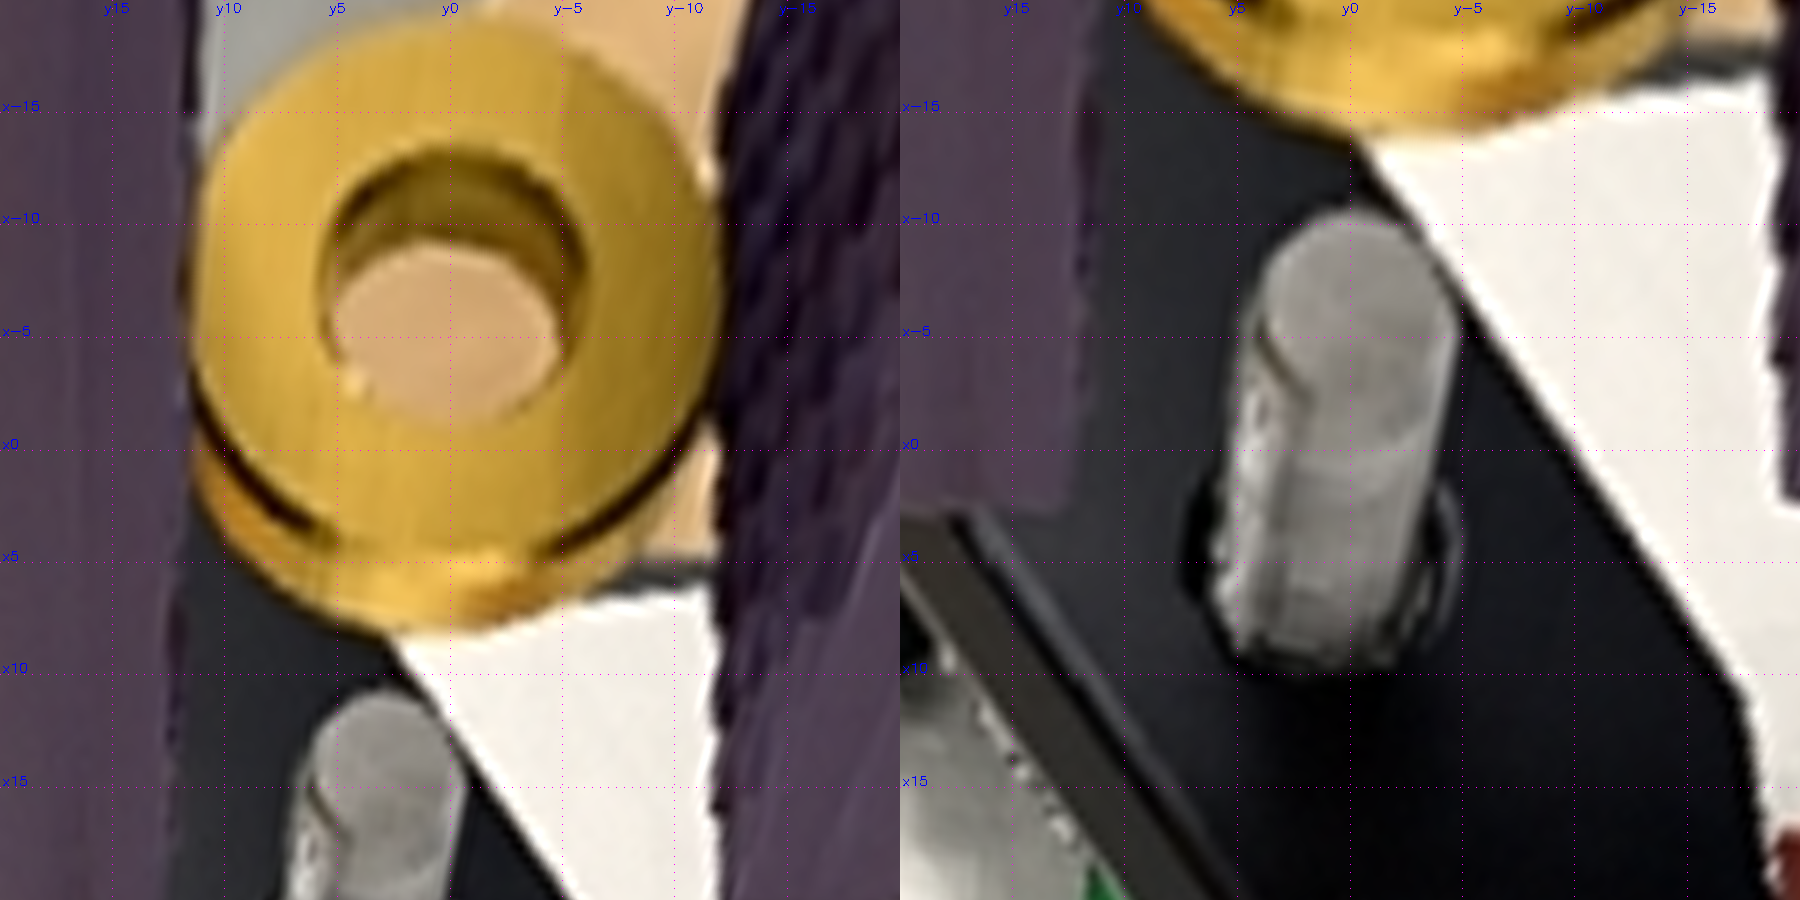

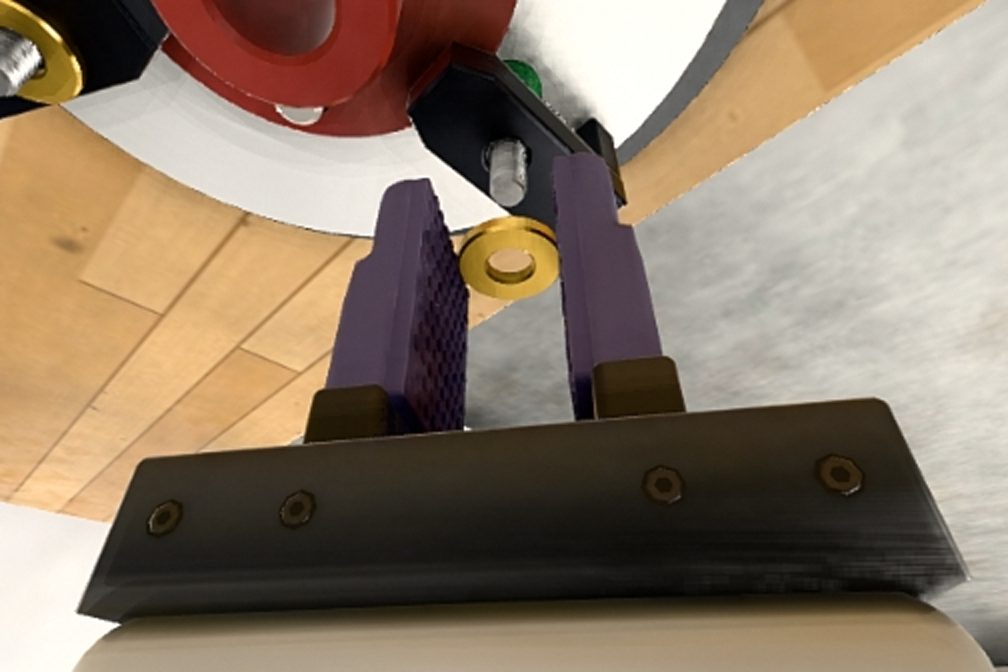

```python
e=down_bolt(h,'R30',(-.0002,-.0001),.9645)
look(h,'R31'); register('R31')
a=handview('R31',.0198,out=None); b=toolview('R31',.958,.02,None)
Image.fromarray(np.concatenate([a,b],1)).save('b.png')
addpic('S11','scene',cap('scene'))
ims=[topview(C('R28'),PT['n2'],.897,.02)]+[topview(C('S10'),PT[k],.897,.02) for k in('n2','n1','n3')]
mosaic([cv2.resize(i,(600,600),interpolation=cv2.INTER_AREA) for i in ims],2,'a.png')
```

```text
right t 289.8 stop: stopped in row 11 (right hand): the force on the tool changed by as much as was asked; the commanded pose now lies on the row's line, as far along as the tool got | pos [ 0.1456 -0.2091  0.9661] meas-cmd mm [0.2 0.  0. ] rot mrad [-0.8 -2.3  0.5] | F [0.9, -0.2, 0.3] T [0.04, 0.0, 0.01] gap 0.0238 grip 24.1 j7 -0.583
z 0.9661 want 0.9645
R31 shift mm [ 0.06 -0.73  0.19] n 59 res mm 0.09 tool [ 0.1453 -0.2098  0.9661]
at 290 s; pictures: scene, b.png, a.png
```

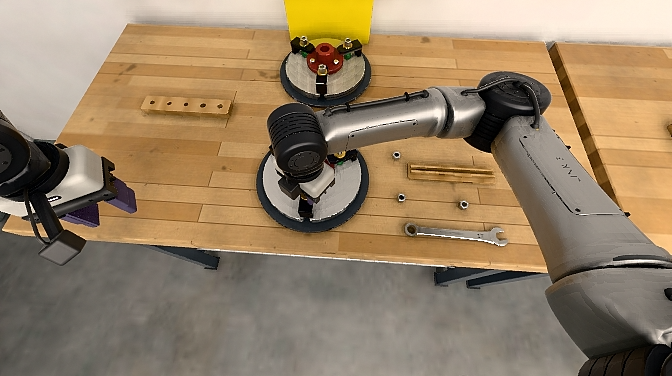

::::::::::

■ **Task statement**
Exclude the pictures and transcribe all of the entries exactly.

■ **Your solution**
```python
e=down_bolt(h,'R30',(-.0002,-.0001),.9645)
look(h,'R31'); register('R31')
a=handview('R31',.0198,out=None); b=toolview('R31',.958,.02,None)
Image.fromarray(np.concatenate([a,b],1)).save('b.png')
addpic('S11','scene',cap('scene'))
ims=[topview(C('R28'),PT['n2'],.897,.02)]+[topview(C('S10'),PT[k],.897,.02) for k in('n2','n1','n3')]
mosaic([cv2.resize(i,(600,600),interpolation=cv2.INTER_AREA) for i in ims],2,'a.png')
```

```text
right t 289.8 stop: stopped in row 11 (right hand): the force on the tool changed by as much as was asked; the commanded pose now lies on the row's line, as far along as the tool got | pos [ 0.1456 -0.2091  0.9661] meas-cmd mm [0.2 0.  0. ] rot mrad [-0.8 -2.3  0.5] | F [0.9, -0.2, 0.3] T [0.04, 0.0, 0.01] gap 0.0238 grip 24.1 j7 -0.583
z 0.9661 want 0.9645
R31 shift mm [ 0.06 -0.73  0.19] n 59 res mm 0.09 tool [ 0.1453 -0.2098  0.9661]
at 290 s; pictures: scene, b.png, a.png
```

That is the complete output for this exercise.